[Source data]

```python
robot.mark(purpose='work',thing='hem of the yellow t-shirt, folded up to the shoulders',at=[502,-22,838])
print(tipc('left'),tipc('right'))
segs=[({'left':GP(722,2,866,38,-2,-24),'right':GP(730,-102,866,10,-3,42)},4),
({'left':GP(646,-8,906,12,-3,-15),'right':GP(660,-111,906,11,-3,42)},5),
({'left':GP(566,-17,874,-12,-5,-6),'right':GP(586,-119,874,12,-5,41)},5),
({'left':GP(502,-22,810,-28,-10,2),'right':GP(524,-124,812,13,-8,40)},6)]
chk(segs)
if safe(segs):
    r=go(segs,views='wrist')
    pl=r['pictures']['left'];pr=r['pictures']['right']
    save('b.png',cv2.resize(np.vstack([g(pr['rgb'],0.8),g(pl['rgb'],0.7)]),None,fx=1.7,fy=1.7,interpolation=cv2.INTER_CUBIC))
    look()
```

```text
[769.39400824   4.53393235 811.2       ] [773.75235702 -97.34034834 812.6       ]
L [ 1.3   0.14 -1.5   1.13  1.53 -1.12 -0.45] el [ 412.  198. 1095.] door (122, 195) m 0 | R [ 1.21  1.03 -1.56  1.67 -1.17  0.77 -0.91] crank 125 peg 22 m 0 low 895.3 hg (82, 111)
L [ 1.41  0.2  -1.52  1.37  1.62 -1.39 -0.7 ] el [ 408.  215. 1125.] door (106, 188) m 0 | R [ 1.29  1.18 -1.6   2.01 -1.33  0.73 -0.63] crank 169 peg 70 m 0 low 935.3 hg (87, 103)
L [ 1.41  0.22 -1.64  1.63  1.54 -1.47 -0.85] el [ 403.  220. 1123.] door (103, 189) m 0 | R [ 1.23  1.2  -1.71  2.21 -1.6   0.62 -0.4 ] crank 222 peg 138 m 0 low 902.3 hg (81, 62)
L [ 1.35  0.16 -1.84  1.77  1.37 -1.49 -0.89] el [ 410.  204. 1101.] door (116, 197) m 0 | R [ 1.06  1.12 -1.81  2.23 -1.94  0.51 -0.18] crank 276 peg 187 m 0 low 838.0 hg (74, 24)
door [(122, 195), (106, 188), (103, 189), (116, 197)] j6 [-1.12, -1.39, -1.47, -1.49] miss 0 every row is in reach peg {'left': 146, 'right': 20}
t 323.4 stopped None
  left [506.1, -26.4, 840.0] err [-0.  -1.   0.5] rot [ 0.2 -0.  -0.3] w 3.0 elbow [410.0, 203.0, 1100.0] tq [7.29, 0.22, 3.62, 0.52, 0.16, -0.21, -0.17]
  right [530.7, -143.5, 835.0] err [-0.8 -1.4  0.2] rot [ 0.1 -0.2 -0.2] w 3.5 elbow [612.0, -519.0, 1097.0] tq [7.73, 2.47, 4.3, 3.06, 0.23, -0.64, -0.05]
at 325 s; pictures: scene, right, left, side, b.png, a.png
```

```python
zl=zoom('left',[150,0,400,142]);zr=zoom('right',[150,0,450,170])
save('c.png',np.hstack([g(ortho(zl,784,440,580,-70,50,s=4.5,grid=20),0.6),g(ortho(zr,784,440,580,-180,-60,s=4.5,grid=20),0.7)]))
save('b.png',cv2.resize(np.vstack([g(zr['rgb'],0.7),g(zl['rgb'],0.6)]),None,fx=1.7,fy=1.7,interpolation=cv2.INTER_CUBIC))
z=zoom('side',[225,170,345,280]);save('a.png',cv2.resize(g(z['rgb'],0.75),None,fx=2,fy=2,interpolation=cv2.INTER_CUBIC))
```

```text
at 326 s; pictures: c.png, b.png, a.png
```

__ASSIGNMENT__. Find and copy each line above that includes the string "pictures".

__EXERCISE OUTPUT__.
    pl=r['pictures']['left'];pr=r['pictures']['right']
at 325 s; pictures: scene, right, left, side, b.png, a.png
at 326 s; pictures: c.png, b.png, a.png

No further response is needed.